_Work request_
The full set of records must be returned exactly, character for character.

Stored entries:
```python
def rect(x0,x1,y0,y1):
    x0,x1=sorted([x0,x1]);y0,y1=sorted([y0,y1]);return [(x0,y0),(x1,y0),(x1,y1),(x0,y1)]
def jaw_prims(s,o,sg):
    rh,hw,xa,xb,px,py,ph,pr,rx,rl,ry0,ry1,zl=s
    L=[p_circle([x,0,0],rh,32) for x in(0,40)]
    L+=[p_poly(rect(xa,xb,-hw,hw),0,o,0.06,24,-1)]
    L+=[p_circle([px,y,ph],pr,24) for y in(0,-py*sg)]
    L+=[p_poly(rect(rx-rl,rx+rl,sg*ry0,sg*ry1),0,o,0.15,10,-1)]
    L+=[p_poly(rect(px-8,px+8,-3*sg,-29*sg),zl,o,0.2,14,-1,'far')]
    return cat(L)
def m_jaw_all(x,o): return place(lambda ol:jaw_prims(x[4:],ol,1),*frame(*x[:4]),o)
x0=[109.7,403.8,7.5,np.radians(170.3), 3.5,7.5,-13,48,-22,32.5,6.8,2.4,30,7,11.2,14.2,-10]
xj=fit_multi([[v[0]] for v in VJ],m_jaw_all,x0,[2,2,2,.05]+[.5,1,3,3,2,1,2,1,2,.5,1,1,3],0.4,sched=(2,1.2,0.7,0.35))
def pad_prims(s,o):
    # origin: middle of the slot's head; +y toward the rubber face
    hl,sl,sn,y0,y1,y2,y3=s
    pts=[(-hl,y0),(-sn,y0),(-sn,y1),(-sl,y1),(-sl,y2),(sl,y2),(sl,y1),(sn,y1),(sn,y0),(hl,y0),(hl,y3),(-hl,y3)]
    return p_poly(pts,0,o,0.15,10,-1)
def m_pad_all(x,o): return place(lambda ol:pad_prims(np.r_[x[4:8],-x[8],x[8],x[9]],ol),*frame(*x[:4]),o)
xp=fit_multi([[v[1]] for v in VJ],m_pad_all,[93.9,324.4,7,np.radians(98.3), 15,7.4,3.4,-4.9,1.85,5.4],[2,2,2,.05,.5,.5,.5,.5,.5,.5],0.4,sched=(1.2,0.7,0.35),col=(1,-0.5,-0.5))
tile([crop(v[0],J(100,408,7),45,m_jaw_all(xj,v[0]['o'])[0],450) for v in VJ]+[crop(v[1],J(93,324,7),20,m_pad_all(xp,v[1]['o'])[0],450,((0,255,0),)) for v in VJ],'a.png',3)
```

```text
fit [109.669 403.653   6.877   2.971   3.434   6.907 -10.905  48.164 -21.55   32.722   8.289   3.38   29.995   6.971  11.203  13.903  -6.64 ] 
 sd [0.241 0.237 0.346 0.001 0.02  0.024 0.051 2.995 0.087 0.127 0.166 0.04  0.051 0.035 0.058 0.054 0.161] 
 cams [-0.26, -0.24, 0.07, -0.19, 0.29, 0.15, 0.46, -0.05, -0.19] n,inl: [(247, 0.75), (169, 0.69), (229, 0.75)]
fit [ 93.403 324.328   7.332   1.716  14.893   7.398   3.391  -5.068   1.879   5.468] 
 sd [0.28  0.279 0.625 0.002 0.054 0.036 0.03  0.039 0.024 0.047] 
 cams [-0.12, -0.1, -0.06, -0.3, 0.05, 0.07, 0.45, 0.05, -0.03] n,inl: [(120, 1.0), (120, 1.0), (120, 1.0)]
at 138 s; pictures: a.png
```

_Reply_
```python
def rect(x0,x1,y0,y1):
    x0,x1=sorted([x0,x1]);y0,y1=sorted([y0,y1]);return [(x0,y0),(x1,y0),(x1,y1),(x0,y1)]
def jaw_prims(s,o,sg):
    rh,hw,xa,xb,px,py,ph,pr,rx,rl,ry0,ry1,zl=s
    L=[p_circle([x,0,0],rh,32) for x in(0,40)]
    L+=[p_poly(rect(xa,xb,-hw,hw),0,o,0.06,24,-1)]
    L+=[p_circle([px,y,ph],pr,24) for y in(0,-py*sg)]
    L+=[p_poly(rect(rx-rl,rx+rl,sg*ry0,sg*ry1),0,o,0.15,10,-1)]
    L+=[p_poly(rect(px-8,px+8,-3*sg,-29*sg),zl,o,0.2,14,-1,'far')]
    return cat(L)
def m_jaw_all(x,o): return place(lambda ol:jaw_prims(x[4:],ol,1),*frame(*x[:4]),o)
x0=[109.7,403.8,7.5,np.radians(170.3), 3.5,7.5,-13,48,-22,32.5,6.8,2.4,30,7,11.2,14.2,-10]
xj=fit_multi([[v[0]] for v in VJ],m_jaw_all,x0,[2,2,2,.05]+[.5,1,3,3,2,1,2,1,2,.5,1,1,3],0.4,sched=(2,1.2,0.7,0.35))
def pad_prims(s,o):
    # origin: middle of the slot's head; +y toward the rubber face
    hl,sl,sn,y0,y1,y2,y3=s
    pts=[(-hl,y0),(-sn,y0),(-sn,y1),(-sl,y1),(-sl,y2),(sl,y2),(sl,y1),(sn,y1),(sn,y0),(hl,y0),(hl,y3),(-hl,y3)]
    return p_poly(pts,0,o,0.15,10,-1)
def m_pad_all(x,o): return place(lambda ol:pad_prims(np.r_[x[4:8],-x[8],x[8],x[9]],ol),*frame(*x[:4]),o)
xp=fit_multi([[v[1]] for v in VJ],m_pad_all,[93.9,324.4,7,np.radians(98.3), 15,7.4,3.4,-4.9,1.85,5.4],[2,2,2,.05,.5,.5,.5,.5,.5,.5],0.4,sched=(1.2,0.7,0.35),col=(1,-0.5,-0.5))
tile([crop(v[0],J(100,408,7),45,m_jaw_all(xj,v[0]['o'])[0],450) for v in VJ]+[crop(v[1],J(93,324,7),20,m_pad_all(xp,v[1]['o'])[0],450,((0,255,0),)) for v in VJ],'a.png',3)
```

```text
fit [109.669 403.653   6.877   2.971   3.434   6.907 -10.905  48.164 -21.55   32.722   8.289   3.38   29.995   6.971  11.203  13.903  -6.64 ] 
 sd [0.241 0.237 0.346 0.001 0.02  0.024 0.051 2.995 0.087 0.127 0.166 0.04  0.051 0.035 0.058 0.054 0.161] 
 cams [-0.26, -0.24, 0.07, -0.19, 0.29, 0.15, 0.46, -0.05, -0.19] n,inl: [(247, 0.75), (169, 0.69), (229, 0.75)]
fit [ 93.403 324.328   7.332   1.716  14.893   7.398   3.391  -5.068   1.879   5.468] 
 sd [0.28  0.279 0.625 0.002 0.054 0.036 0.03  0.039 0.024 0.047] 
 cams [-0.12, -0.1, -0.06, -0.3, 0.05, 0.07, 0.45, 0.05, -0.03] n,inl: [(120, 1.0), (120, 1.0), (120, 1.0)]
at 138 s; pictures: a.png
```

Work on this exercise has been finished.